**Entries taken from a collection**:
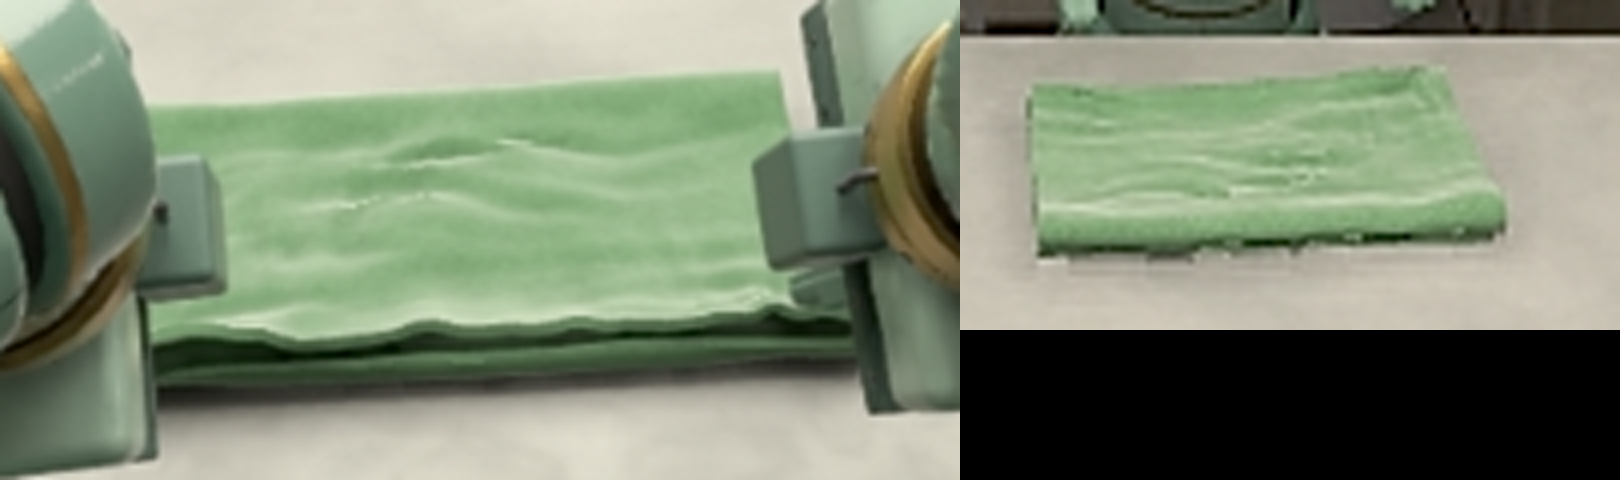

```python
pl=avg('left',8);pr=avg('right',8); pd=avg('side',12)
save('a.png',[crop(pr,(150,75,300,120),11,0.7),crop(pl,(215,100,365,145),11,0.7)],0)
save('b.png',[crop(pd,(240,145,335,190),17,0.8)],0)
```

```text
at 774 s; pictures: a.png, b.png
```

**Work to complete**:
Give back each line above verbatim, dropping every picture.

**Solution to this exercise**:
```python
pl=avg('left',8);pr=avg('right',8); pd=avg('side',12)
save('a.png',[crop(pr,(150,75,300,120),11,0.7),crop(pl,(215,100,365,145),11,0.7)],0)
save('b.png',[crop(pd,(240,145,335,190),17,0.8)],0)
```

```text
at 774 s; pictures: a.png, b.png
```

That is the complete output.